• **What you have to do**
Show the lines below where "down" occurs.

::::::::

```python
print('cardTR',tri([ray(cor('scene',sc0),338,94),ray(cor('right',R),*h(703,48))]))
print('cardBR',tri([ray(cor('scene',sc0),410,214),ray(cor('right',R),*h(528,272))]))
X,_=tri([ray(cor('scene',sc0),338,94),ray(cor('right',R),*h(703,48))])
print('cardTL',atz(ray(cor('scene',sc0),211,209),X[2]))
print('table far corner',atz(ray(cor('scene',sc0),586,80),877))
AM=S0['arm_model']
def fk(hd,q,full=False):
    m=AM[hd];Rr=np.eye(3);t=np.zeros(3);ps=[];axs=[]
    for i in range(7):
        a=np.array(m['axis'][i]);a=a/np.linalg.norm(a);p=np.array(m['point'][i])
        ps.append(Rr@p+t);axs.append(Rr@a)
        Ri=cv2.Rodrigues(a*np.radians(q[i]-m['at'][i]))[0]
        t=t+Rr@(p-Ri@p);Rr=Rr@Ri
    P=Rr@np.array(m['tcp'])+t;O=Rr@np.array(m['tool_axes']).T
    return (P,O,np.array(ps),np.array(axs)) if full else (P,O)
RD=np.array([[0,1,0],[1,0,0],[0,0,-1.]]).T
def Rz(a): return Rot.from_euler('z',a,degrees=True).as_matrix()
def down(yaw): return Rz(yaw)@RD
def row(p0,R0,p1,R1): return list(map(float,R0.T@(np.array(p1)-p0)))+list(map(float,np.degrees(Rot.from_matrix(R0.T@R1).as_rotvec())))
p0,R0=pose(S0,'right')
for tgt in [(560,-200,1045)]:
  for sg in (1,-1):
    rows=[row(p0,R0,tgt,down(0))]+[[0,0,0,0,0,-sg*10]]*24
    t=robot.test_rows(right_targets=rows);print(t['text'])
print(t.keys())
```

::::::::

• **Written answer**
def down(yaw): return Rz(yaw)@RD
    rows=[row(p0,R0,tgt,down(0))]+[[0,0,0,0,0,-sg*10]]*24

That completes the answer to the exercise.